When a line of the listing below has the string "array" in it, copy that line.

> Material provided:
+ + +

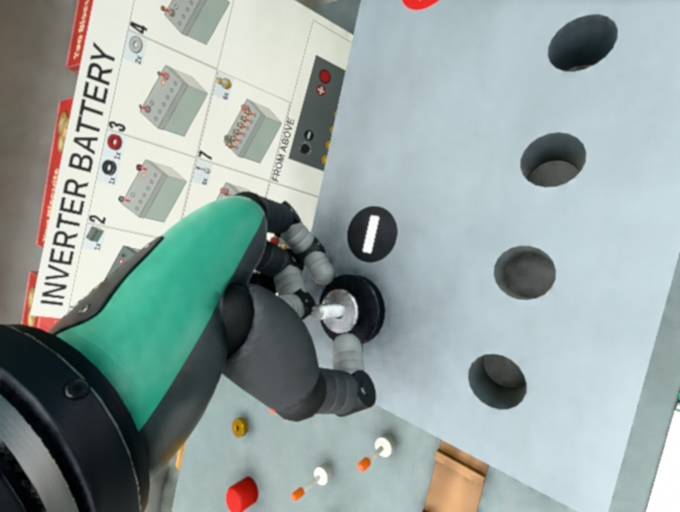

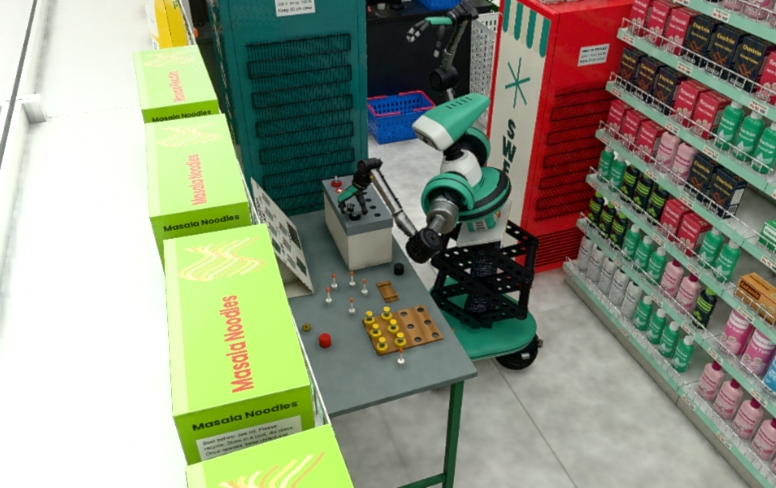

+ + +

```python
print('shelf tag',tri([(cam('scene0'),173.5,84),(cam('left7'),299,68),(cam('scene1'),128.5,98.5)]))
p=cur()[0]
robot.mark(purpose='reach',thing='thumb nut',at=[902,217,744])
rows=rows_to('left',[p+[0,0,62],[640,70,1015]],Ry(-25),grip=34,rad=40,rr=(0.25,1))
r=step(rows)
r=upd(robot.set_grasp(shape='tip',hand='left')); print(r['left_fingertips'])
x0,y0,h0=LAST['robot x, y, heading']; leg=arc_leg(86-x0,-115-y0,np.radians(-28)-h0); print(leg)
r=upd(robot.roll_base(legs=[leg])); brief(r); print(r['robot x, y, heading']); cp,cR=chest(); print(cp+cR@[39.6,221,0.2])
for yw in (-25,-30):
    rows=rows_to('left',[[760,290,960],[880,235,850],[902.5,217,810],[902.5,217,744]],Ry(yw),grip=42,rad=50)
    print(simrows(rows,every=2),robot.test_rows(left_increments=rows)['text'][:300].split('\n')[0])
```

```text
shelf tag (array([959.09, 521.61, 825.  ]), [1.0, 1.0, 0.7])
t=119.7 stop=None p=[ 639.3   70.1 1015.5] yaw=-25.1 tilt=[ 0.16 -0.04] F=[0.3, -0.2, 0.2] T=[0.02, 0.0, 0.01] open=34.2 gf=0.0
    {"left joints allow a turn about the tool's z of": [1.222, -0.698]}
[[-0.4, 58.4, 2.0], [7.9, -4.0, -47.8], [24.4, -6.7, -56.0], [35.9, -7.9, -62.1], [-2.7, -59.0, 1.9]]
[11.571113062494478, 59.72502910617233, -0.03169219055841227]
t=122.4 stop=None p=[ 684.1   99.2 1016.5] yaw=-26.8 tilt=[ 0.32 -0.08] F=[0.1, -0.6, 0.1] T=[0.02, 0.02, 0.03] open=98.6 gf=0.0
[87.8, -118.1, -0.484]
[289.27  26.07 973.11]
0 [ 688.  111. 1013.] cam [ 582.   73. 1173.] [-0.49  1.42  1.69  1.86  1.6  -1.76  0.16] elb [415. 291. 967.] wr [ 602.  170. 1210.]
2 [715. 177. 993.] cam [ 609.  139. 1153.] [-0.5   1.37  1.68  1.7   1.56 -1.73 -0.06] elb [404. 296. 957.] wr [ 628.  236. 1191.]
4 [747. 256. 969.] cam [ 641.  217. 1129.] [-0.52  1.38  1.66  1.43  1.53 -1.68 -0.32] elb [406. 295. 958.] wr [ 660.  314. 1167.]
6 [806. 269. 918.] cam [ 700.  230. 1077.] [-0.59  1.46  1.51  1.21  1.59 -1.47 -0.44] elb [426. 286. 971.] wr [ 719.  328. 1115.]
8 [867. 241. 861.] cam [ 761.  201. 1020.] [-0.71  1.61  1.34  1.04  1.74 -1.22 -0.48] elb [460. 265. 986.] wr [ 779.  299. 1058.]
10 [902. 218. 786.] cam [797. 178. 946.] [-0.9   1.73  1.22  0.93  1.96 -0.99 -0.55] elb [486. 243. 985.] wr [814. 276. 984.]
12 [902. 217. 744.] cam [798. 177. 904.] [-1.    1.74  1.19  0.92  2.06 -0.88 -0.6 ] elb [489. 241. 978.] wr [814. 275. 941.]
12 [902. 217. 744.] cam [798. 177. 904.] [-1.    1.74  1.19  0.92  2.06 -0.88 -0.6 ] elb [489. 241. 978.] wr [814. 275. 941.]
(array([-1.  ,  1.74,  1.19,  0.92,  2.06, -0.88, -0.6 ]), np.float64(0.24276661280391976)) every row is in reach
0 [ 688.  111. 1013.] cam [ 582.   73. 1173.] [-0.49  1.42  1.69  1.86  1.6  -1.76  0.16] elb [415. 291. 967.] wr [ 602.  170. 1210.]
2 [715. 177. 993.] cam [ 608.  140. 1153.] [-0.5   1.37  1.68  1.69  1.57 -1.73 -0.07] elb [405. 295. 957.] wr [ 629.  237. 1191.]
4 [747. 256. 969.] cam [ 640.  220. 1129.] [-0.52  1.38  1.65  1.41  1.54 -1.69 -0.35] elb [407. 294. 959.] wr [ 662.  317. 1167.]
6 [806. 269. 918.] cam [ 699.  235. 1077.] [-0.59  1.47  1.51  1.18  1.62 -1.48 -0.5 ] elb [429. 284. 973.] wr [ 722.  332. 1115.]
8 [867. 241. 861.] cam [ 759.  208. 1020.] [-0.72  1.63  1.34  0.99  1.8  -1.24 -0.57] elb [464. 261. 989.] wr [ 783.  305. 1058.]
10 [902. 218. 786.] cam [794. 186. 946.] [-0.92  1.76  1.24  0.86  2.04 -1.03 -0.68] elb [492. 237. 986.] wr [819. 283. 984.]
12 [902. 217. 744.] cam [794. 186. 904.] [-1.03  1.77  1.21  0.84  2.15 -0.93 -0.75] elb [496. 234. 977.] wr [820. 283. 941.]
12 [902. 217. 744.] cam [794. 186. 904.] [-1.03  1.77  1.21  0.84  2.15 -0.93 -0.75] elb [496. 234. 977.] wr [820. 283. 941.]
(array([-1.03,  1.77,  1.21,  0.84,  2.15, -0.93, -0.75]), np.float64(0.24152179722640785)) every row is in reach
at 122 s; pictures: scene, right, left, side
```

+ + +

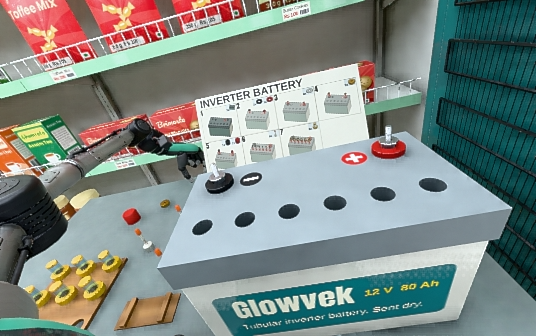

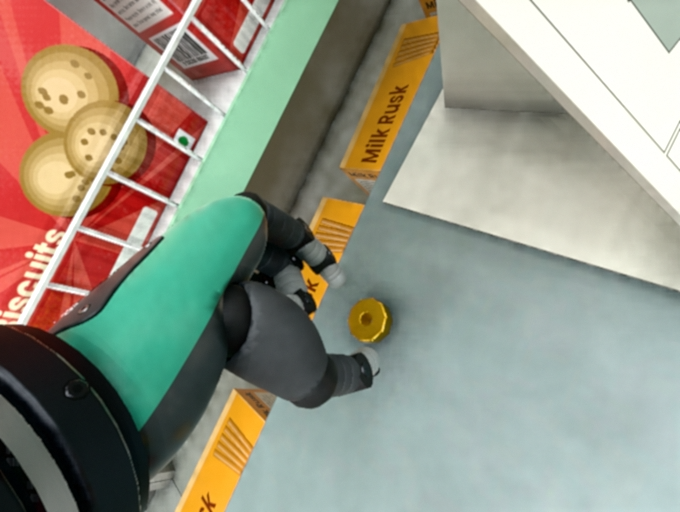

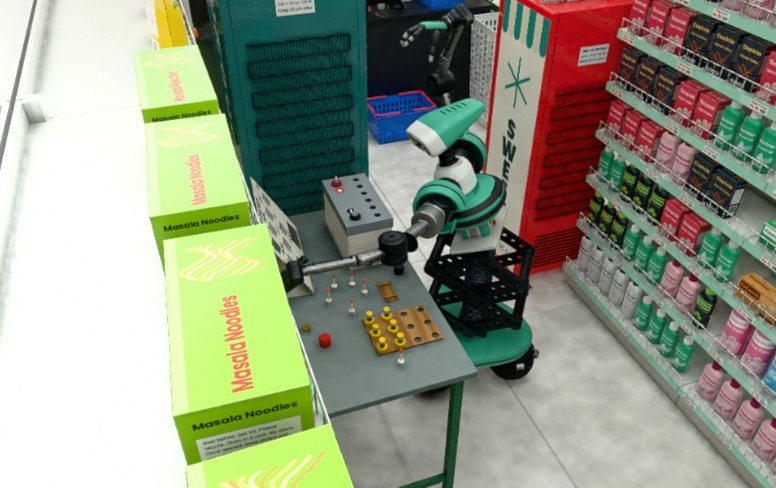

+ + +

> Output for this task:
shelf tag (array([959.09, 521.61, 825.  ]), [1.0, 1.0, 0.7])
(array([-1.  ,  1.74,  1.19,  0.92,  2.06, -0.88, -0.6 ]), np.float64(0.24276661280391976)) every row is in reach
(array([-1.03,  1.77,  1.21,  0.84,  2.15, -0.93, -0.75]), np.float64(0.24152179722640785)) every row is in reach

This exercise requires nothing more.